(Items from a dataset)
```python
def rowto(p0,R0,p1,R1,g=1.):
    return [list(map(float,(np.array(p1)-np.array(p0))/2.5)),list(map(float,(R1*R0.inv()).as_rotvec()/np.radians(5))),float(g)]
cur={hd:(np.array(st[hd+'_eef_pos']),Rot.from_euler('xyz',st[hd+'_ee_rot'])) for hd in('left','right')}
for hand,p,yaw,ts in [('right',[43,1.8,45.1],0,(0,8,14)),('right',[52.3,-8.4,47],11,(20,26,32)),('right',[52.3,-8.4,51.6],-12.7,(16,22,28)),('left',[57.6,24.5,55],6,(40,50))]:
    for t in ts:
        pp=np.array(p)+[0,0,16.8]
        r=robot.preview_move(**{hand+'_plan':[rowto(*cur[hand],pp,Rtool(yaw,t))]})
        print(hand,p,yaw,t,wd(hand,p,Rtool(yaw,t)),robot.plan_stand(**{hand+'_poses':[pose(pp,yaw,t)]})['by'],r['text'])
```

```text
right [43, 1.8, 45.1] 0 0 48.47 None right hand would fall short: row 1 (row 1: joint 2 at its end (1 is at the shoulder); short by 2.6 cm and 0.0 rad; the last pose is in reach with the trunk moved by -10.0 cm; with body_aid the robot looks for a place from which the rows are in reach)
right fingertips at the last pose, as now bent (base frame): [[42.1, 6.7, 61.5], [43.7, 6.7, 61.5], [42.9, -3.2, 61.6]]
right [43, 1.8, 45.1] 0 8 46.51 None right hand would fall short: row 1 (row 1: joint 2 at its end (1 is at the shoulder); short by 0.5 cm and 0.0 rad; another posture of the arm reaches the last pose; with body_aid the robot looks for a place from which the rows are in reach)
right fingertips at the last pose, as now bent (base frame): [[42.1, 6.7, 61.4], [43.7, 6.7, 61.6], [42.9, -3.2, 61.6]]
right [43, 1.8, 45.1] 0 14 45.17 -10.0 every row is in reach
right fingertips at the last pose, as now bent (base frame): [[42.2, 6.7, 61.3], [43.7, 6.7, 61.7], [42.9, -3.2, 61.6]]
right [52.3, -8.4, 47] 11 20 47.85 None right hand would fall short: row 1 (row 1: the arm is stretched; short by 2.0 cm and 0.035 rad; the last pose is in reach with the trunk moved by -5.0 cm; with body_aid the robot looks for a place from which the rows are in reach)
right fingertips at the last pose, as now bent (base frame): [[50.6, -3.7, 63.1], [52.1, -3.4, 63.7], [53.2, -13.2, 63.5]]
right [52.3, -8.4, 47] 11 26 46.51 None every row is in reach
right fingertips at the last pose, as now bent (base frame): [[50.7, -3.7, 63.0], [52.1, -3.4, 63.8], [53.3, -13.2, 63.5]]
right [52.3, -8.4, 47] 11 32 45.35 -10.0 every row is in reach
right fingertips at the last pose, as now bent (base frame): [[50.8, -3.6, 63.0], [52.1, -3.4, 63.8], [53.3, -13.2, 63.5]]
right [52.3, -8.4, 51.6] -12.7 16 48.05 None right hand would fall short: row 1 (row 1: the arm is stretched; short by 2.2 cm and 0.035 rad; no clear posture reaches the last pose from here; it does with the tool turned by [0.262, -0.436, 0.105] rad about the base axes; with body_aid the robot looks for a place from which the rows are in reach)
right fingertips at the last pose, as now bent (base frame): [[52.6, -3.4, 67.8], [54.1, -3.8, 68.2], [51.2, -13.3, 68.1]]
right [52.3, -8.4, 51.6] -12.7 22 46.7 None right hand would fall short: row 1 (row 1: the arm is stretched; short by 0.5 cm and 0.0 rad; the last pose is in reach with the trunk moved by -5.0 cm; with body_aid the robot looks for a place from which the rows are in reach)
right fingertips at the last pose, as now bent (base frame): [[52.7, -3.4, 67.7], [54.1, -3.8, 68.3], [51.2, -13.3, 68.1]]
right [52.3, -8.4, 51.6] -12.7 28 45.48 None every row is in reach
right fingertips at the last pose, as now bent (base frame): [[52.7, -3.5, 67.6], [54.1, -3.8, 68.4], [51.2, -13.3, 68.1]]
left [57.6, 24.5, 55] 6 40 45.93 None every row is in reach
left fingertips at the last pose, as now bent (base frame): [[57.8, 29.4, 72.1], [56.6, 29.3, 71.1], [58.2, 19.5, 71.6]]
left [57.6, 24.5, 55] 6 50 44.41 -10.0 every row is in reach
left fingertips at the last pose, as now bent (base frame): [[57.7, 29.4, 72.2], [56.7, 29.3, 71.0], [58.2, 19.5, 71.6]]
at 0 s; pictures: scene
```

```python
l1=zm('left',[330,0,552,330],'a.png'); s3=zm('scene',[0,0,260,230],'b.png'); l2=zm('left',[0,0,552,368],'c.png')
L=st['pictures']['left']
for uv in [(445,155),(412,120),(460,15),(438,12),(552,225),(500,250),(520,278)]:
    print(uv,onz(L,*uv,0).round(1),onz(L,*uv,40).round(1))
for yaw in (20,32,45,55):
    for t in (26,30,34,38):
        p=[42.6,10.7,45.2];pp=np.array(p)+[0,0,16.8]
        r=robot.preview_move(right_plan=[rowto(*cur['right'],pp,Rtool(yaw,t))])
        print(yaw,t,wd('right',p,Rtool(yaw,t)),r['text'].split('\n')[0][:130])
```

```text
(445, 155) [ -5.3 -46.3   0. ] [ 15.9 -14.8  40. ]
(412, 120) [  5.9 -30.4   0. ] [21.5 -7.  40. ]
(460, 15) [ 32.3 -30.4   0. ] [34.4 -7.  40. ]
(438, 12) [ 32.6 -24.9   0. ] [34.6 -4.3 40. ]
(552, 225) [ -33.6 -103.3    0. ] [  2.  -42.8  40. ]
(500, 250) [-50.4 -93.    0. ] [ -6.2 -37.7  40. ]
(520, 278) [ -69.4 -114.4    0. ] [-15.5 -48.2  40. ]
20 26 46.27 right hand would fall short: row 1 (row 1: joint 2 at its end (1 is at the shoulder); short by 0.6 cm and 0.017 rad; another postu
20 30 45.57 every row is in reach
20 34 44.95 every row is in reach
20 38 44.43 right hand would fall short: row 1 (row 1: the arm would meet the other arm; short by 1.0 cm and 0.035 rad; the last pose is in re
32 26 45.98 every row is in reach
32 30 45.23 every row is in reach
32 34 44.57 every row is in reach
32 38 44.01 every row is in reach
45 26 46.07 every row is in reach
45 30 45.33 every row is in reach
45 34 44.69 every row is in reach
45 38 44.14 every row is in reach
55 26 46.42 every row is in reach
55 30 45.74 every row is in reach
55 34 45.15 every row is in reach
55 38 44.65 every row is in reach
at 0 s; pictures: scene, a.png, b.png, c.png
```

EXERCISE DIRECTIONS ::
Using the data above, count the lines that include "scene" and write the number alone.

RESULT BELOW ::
3